Марешко поерзал, ища опору, чтоб подняться, протянул руку за помощью Морозу. Но тот, будто ненароком, отодвинулся. Понимающе покачав головой, Марешко нагнулся, выдернул вдруг из-под ножки молоток, отчего столик тут же перекосило, поднялся с усилием и, перебирая венозными ногами, прошел в ванную, откуда тотчас донеслись звуки ударов, – Марешко крушил облицовочную плитку. Вышел он минут через десять – заляпанный строительной пылью и с завернутым в старую газету свертком.

– Держите, – протянул он. – Тринадцать лет хранил. Теперь вот передаю эстафету.

– Что здесь?

– Все, что Коля покойник искал, да и вы как будто домогались. Здесь, – в голосе его появилась торжественность. К этому моменту старый Марешко долго готовился, – задокументированные факты преступной деятельности бывшего секретаря обкома, а ныне кандидата в губернаторы, бывшего товарища, а ныне господина Кравца, а также его приспешницы нынешнего крупного банкира Паниной.

– Но – откуда?!

– Считайте – из ниоткуда. Алексей Владимирович Котовцев кем-кем, а дураком точно не был. Потому для аудиенции взял все нужные документы, кроме самых-самых. Первоисточники: фотографии, звукозаписи, прочее, – в сейфе оставил. А где ключ от сейфа хранит, я один знал… Да, замечательно умели мы работать! Особенно славненько взятку в бриллиантах задокументировали. Обставили – прямо в упаковочке. Ах, лихо было! Нынешние так не могут, – поцокал он язычком. Но тут же сморщился, осознав неуместность самодовольства. – Промежду прочим, тут есть сводки наружки – зафиксированы две встречи Паниной с Добряковым. Как раз накануне убийства. Так что если дружок ваш бывший на себя убийство Котовцева взять соберется, да еще назовет подстрекателей!, то с этими-то документиками для любого суда вопросов не будет, кто, как теперь говорят, заказчик. Потому убить вашего дружка для Паниной вопрос, знаете, выживаемости. Тем паче они-то уверены, что недостающие бумаги из портфеля стибрил он. А он, дурашка, их в этой уверенности и поддерживает! Чтоб на крючке держать. То есть друг друга дурят. А главный рыбак, выходит, в тени. Нет, что ни говорите, умели мы комбинировать!

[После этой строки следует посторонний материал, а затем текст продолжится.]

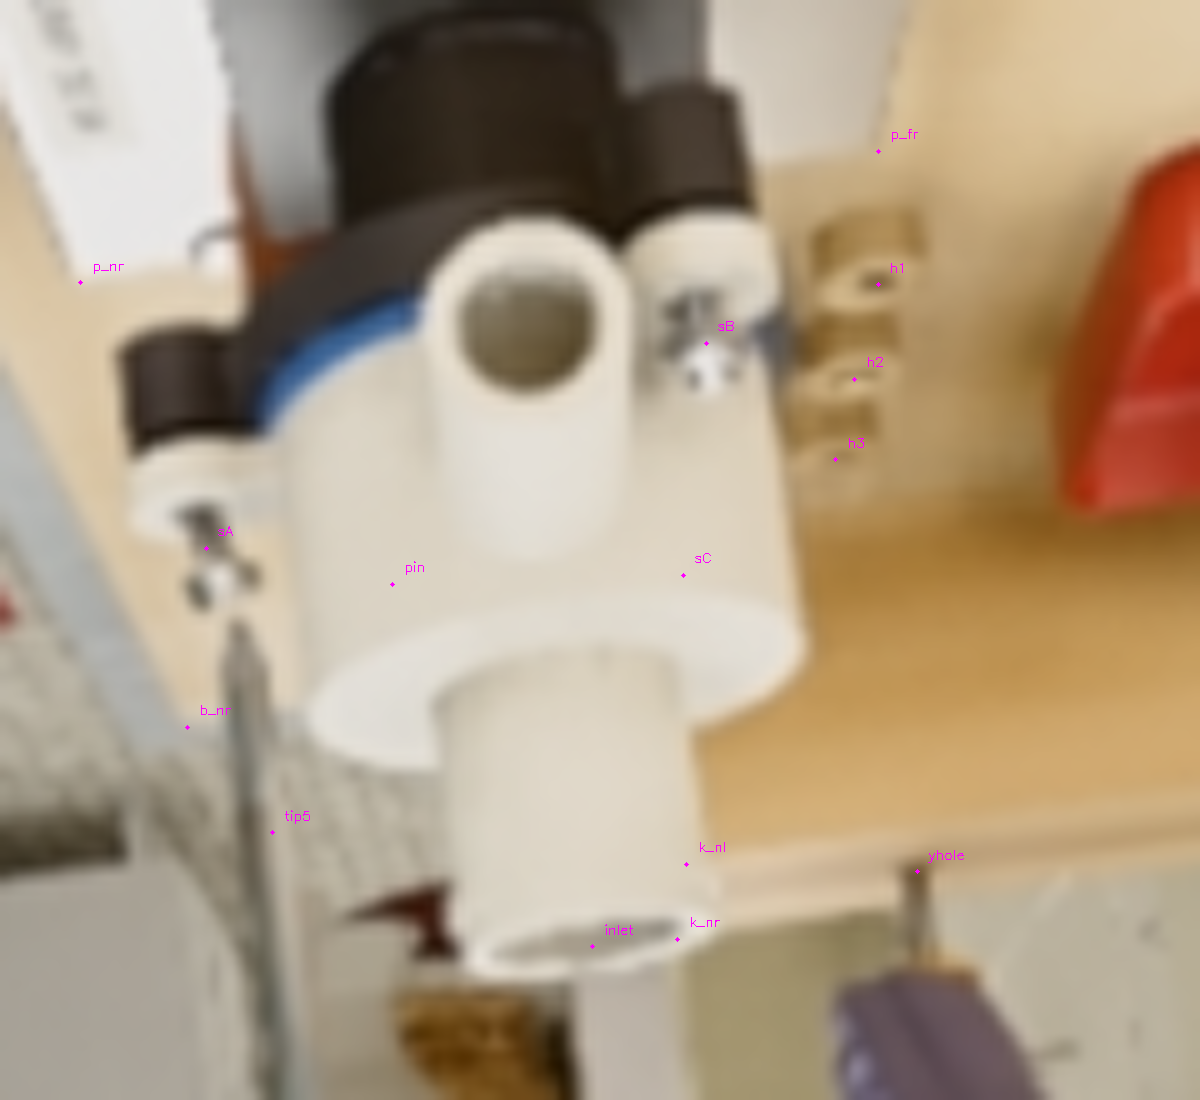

– Вижу. И что ж решили теперь-то из тени выйти? Наскучило без комбинаций?

– Вы меня, юноша, напрасно глазами сверлите. Все, что можно, давно изнутри иссверлено и расточено. Думаете, жить с таким грузом – в радость? Я ведь, еще когда соглашался, понимал, что выламываю себя. Но – знал, на что шел. Шесть лет лишних, знаете.

– Ну, и … доживали б.

– Наверное. Только не для того бомбу держал. Еще тогда, в восемьдесят девятом, когда вы засаду со складом затеяли, почти решился. Но – Кравец к тому времени первым стал. Так что через него бы все равно не перескочили. И – побоялся. А теперь самое время взорвать. Вон как к власти рвутся!

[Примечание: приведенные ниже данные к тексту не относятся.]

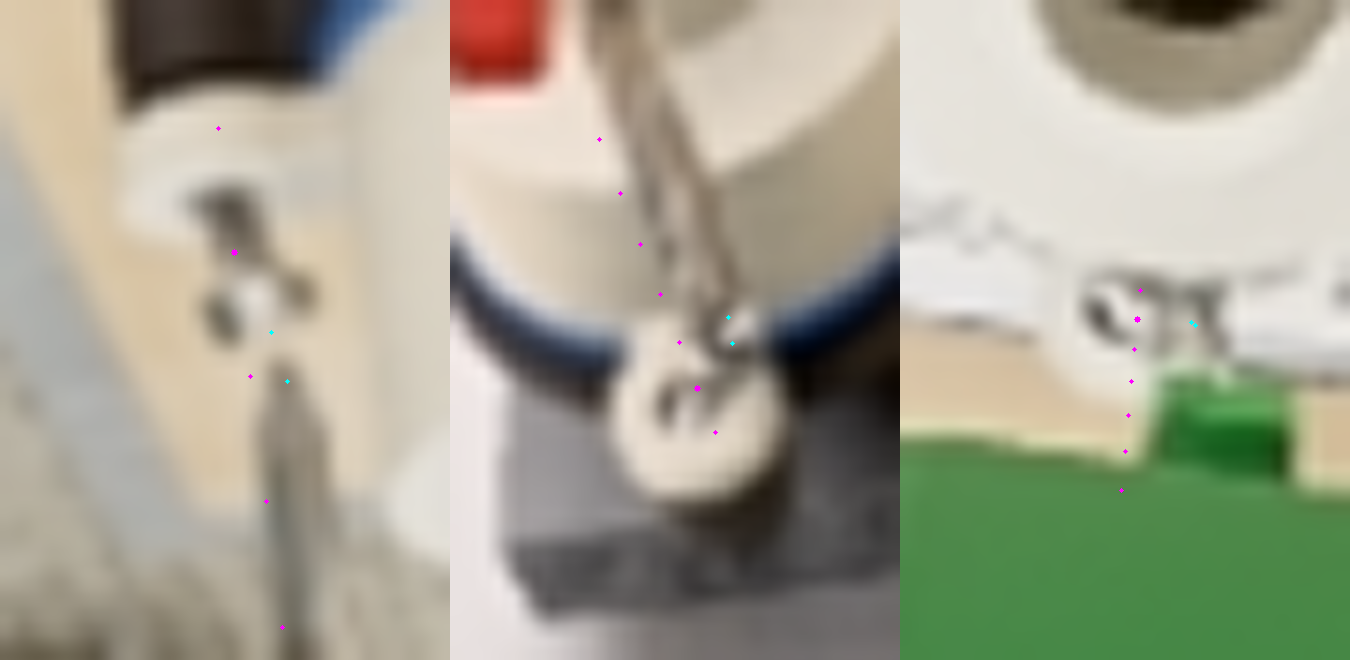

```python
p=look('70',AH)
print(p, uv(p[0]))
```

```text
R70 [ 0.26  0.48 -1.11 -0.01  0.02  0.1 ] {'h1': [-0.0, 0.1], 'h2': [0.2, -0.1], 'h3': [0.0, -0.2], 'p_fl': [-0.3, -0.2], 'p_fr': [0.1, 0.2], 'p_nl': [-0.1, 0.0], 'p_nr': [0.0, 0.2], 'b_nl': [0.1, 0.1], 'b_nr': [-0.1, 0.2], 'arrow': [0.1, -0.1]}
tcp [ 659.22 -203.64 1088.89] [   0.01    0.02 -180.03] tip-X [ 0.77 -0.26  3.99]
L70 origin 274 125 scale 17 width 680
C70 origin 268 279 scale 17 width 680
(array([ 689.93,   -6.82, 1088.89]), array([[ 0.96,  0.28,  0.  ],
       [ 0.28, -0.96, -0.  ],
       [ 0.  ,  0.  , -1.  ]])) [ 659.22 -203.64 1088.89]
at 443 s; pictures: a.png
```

– Взорвать, но – опять чужими руками?

– Точно! – пьяненький Марешко тоненько икнул. – Такая уж, видно, моя планида. У самого-то смелости не хватит. Панина – она ведь и ныне дама серьезная. Тут меня врачи повеселили: опухоль нашли. Эк удивили! Того, дурачье, не знают, что она во мне с восемьдесят четвертого зреет. Так что… А вы – как это теперь молодежь говорит? – оторва. Не чета другим нынешним. Вот и – развлекитесь. Там, в материалах, и мое собственное объяснение найдете. Все изложил. Все приготовил. Даже опись присовокупил… Ну, вижу – задержал.

Мороз постоял, взвешивая на весу папку.

– Значит, Добрякова убьют за то, чем он не обладает?

– И непременно! И славненько! – захихикал, поощряя его понятливость, Марешко. – И хорошо. И – концы в воду. А у вас после этого свобода маневра. Никто ведь ничего. Так что выстрелите, когда сочтете нужным. Чтоб наверняка. Я б на вашем месте – перед самыми выборами.

– Я должен увидеться с Добрыней.

– Что, простите?!

– Вы организуете мне встречу с ним.

– Я?! Да вы, собственно… Я тихий пенсионер.